See research papers on dual pruning (hybrid pruning) at https://www.aussieai.com/research/dual-pruning

Triple Pruning. Research papers on triple axis pruning:

1. W. Wang, M. Chen, S. Zhao, L. Chen, J. Hu, H. Liu, D. Cai, X. He, and W. Liu, 2020, Accelerate CNNs from Three Dimensions: A Comprehensive Pruning Framework, https://arxiv.org/abs/2010.04879
2. J Guo, J Liu, D Xu, 2021, JointPruning: Pruning networks along multiple dimensions for efficient point cloud processing, IEEE Transactions on Circuits and Systems for Video Technology (Volume 32, Issue 6, June 2022), https://ieeexplore.ieee.org/abstract/document/9516010/
3. H Kong, X Luo, S Huai, D Liu, 2023, EMNAPE: Efficient Multi-Dimensional Neural Architecture Pruning for Edge AI, 2023 Design, Automation & Test in Europe Conference & Exhibition (DATE), https://ieeexplore.ieee.org/document/10137122, https://dr.ntu.edu.sg/bitstream/10356/167488/2/camera-ready-DATE.pdf (Triple-pruning algorithm with comparison to various dual pruning algorithms.)
4. Z Hou, SY Kung, 2022, Multi-dimensional model compression of vision transformer, Conference on Multimedia and Expo (ICME), https://arxiv.org/pdf/2201.00043 (Pruning of attention heads, neurons, and sequence dimensions jointly.)
5. Zechun Liu, Xiangyu Zhang, Zhiqiang Shen, Zhe Li, Yichen Wei, Kwang-Ting Cheng, Jian Sun, Sep 2021, Joint Multi-Dimension Pruning via Numerical Gradient Update, https://arxiv.org/abs/2005.08931
6. Zechun Liu, Xiangyu Zhang, Zhiqiang Shen, Zhe Li, Yichen Wei, Kwang-Ting Cheng, and Jian Sun, 2020, Joint multi-dimension pruning, arXiv preprint arXiv:2005.08931, https://arxiv.org/abs/2005.08931v1
7. Z Hou, SY Kung, 2022, Multi-Dimensional Vision Transformer Compression via Dependency Guided Gaussian Process Search, 2022 IEEE/CVF Conference on Computer Vision and Pattern Recognition Workshops (CVPRW), https://ieeexplore.ieee.org/document/9857488, PDF: https://openaccess.thecvf.com/content/CVPR2022W/EVW/papers/Hou_Multi-Dimensional_Vision_Transformer_Compression_via_Dependency_Guided_Gaussian_Process_Search_CVPRW_2022_paper.pdf

For more research on triple pruning, see https://www.aussieai.com/research/triple-pruning.

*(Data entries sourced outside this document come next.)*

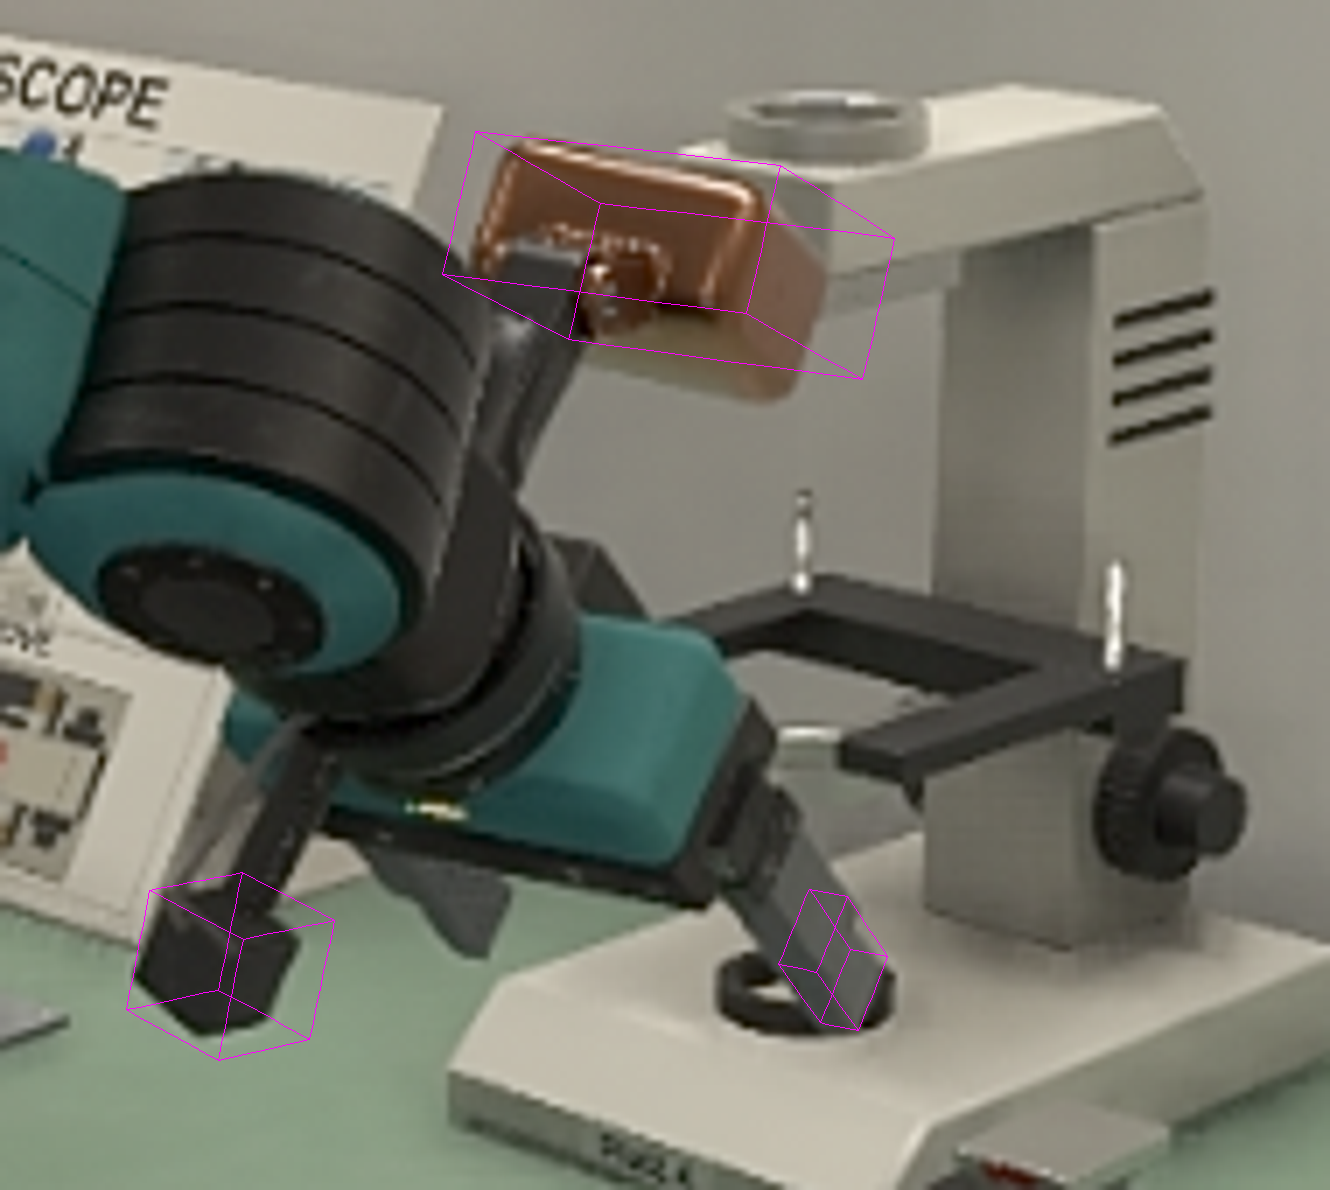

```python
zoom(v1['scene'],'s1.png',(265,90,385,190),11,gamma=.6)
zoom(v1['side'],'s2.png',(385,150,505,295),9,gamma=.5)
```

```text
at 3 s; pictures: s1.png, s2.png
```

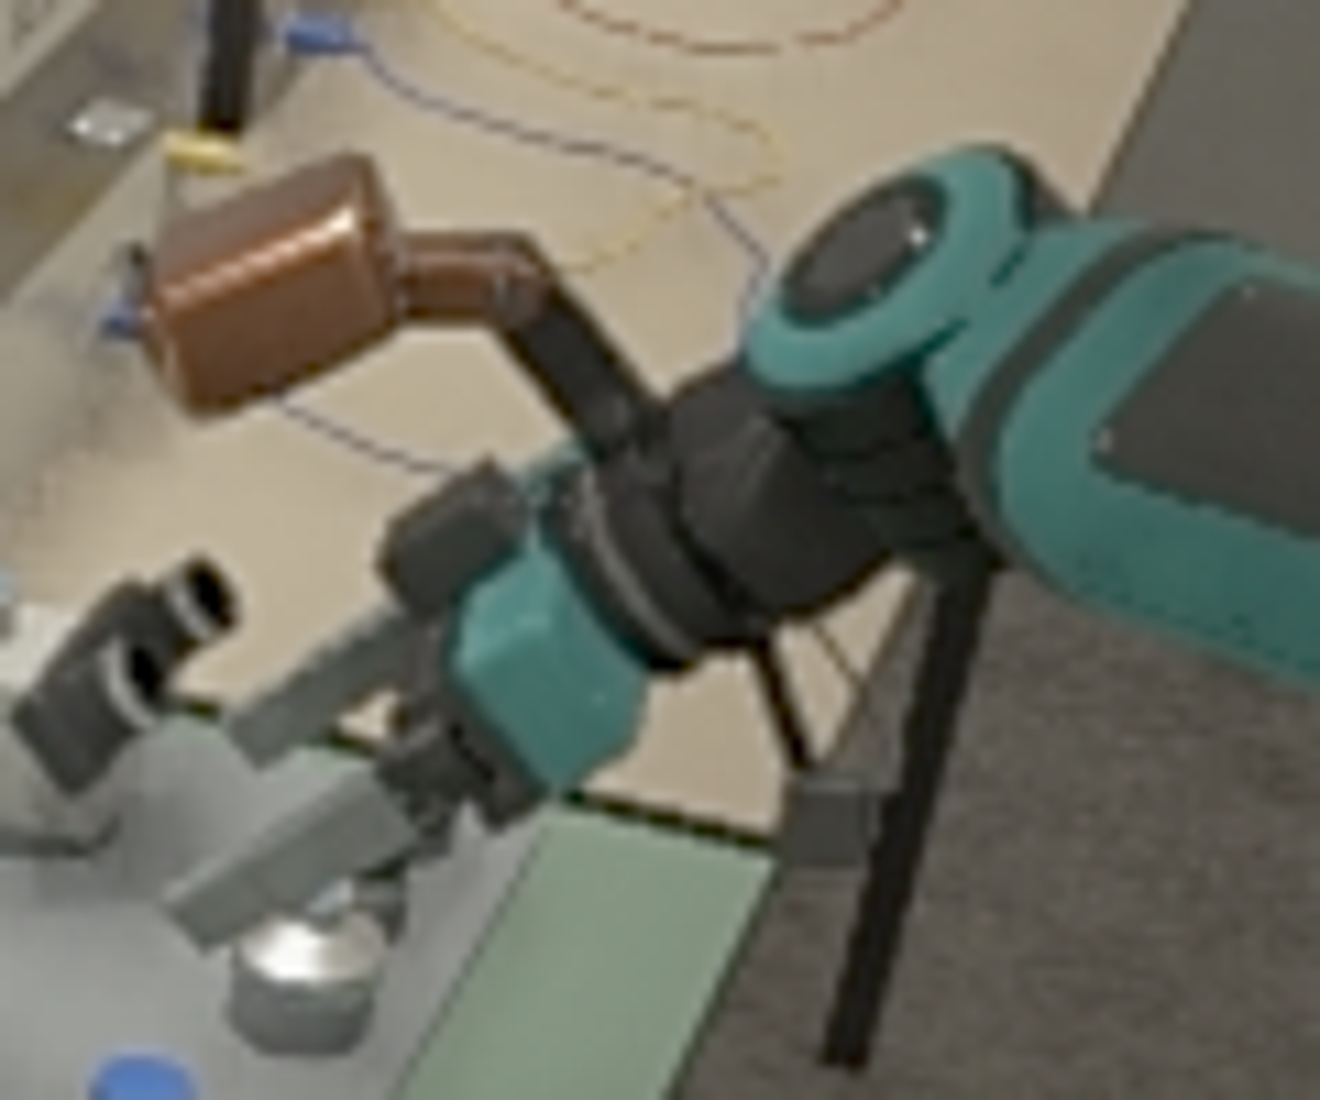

Quadruple pruning? Is there a way to do four? For example, can you combine layer, width, token, and model dimension pruning? I haven't yet seen a research paper with this.

Hybrid pruning. There are various hybrid pruning strategies, where it is possible to combine pruning with other non-pruning optimizations such as quantization. You can even combine structured and unstructured pruning, by doing structured pruning of a particular part of the model (e.g. a layer), but then unstructured weight pruning (magnitude pruning) of that structure, such that low-value unimportant weights are pruned.

Vector-Level Pruning

There is an intermediate type of pruning between low-level unstructured magnitude pruning of random weights and structured pruning of components at a high-level. This is a research-only technique so far, but involves looking at the vector level. The idea is to skip individual vector dot product computations.

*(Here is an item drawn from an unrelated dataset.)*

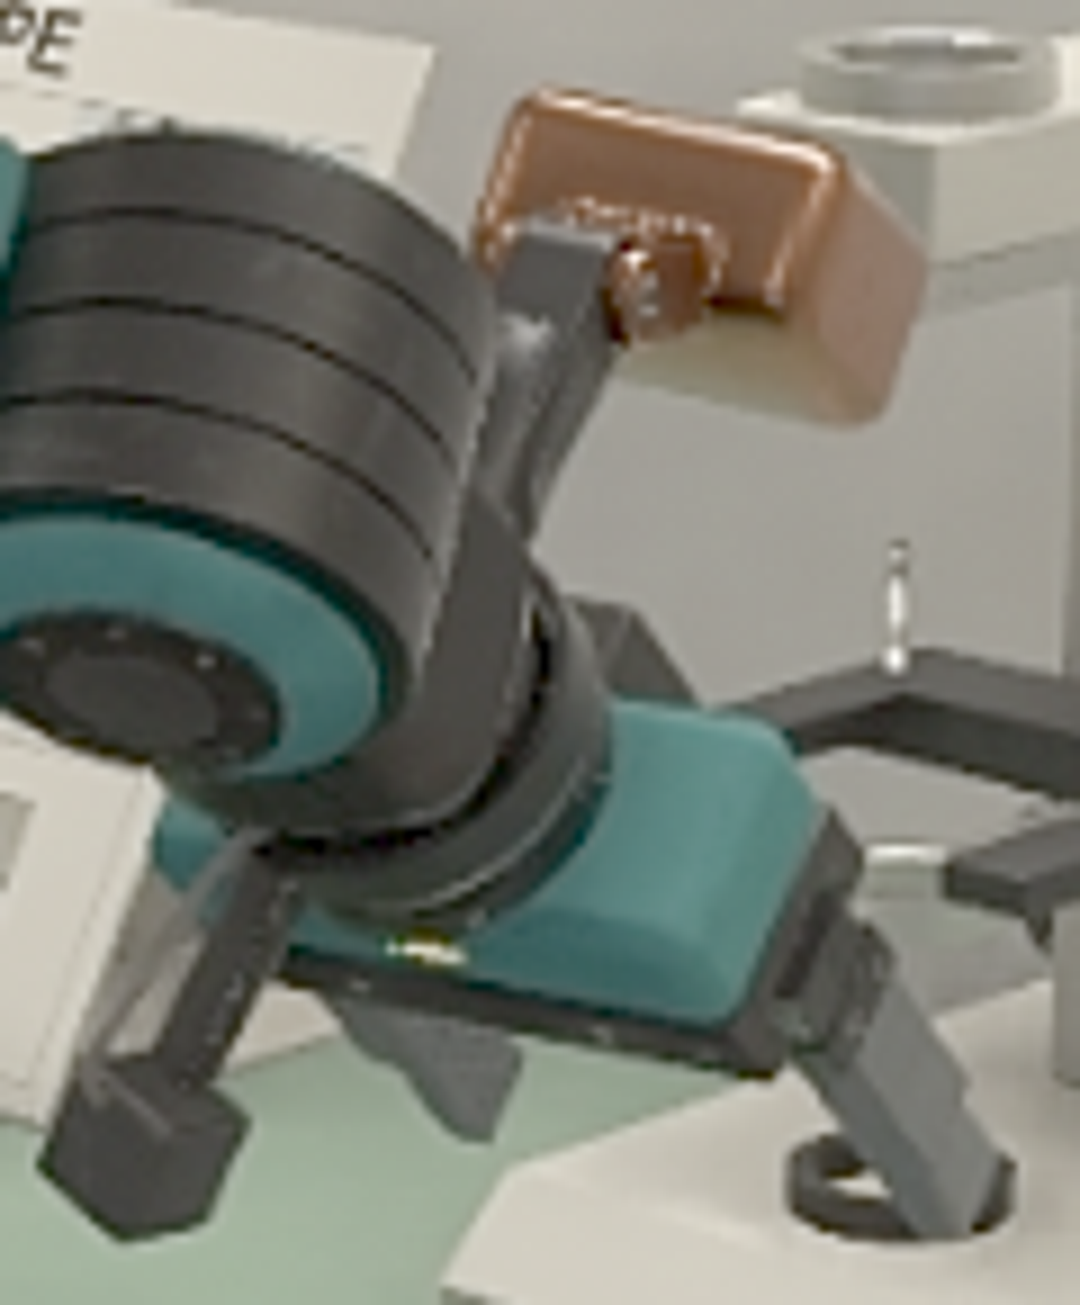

It is even possible to do the pruning at an even lower level of “sub-vector pruning” where we look at the vector sub-segments that are sent to the GPU in parallel. If our model size is 4096, then we might not be sending all 4096 vector elements to the GPU at once, but they are split into sub-vectors. If we can skip an entire sub-vector computation often enough, that's a win.

Static vector pruning. Obviously, we can prune an entire vector or sub-vector if unstructured magnitude pruning happens to prune a vector to all-zeros. And at high sparsity of 80% or 90%, this will occur sometimes. This type of “static vector pruning” optimization can be detected offline in analysis of the weights, or as an optimized node in an ML compiler.

Dynamic vector pruning. Researchers have gone beyond this simplistic method with dynamic vector pruning. There are various ways to dynamically determine which vectors are not having any effect, and prune them from current or future computations. This optimization involves detecting vectors that result in zero dot products, or near-zero results. Also possible is “negative skipping” where we prune vectors that often result in negative dot product values, if they would then be zeroed by the RELU activation function. These ideas are promising and there remains much research opportunity here. See Chapter 50 for papers on zero skipping and negative skipping.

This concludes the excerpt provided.